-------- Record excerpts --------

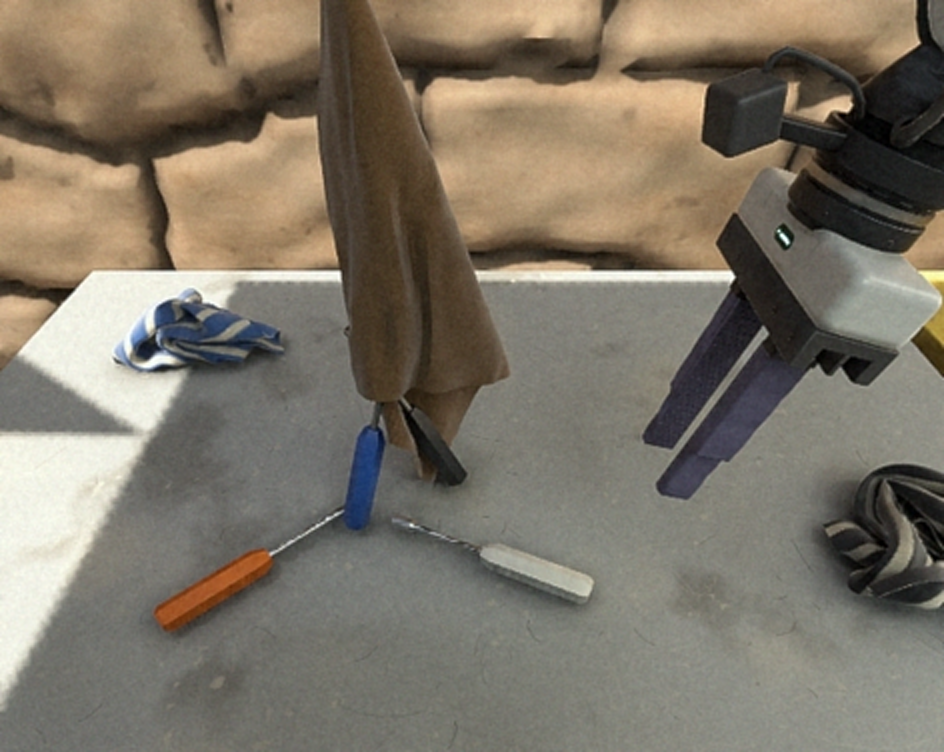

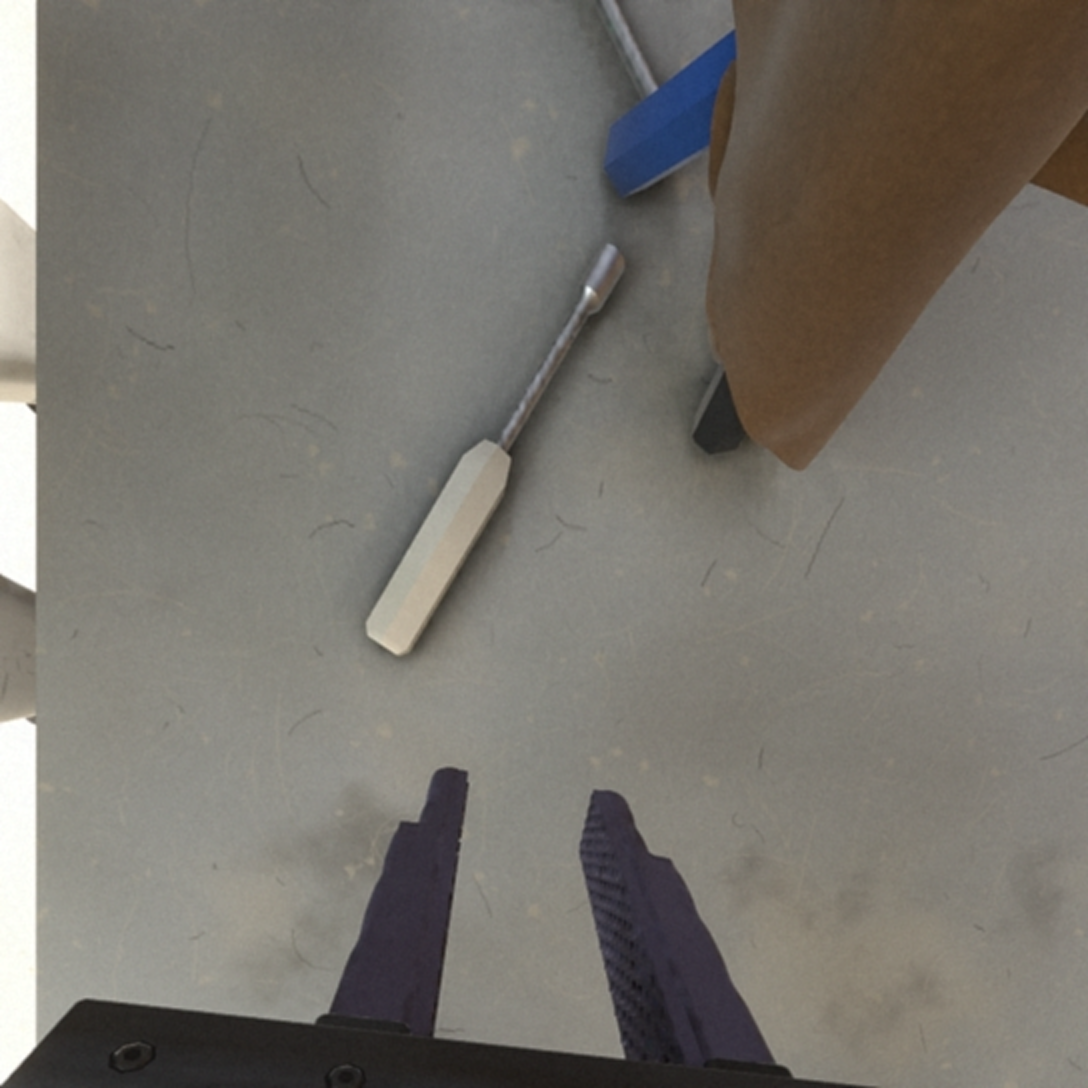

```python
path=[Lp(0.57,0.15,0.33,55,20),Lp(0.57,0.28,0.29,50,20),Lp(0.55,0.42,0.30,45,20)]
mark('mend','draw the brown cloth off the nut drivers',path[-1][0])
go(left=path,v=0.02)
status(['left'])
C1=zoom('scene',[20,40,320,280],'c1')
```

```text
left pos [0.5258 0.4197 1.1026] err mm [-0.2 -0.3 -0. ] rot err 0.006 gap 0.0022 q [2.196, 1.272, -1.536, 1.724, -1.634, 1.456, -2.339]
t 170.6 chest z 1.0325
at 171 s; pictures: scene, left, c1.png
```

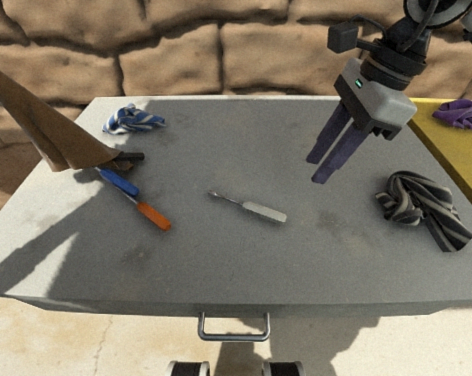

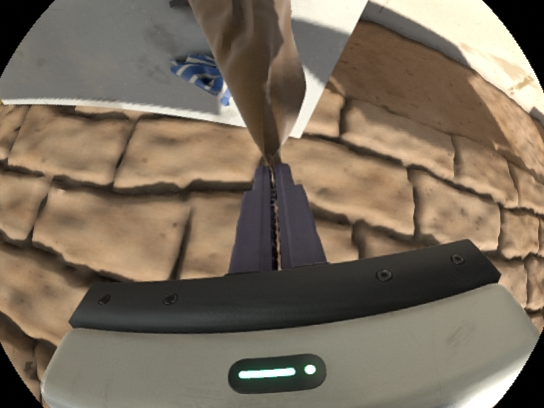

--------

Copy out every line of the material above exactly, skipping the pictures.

```python
path=[Lp(0.57,0.15,0.33,55,20),Lp(0.57,0.28,0.29,50,20),Lp(0.55,0.42,0.30,45,20)]
mark('mend','draw the brown cloth off the nut drivers',path[-1][0])
go(left=path,v=0.02)
status(['left'])
C1=zoom('scene',[20,40,320,280],'c1')
```

```text
left pos [0.5258 0.4197 1.1026] err mm [-0.2 -0.3 -0. ] rot err 0.006 gap 0.0022 q [2.196, 1.272, -1.536, 1.724, -1.634, 1.456, -2.339]
t 170.6 chest z 1.0325
at 171 s; pictures: scene, left, c1.png
```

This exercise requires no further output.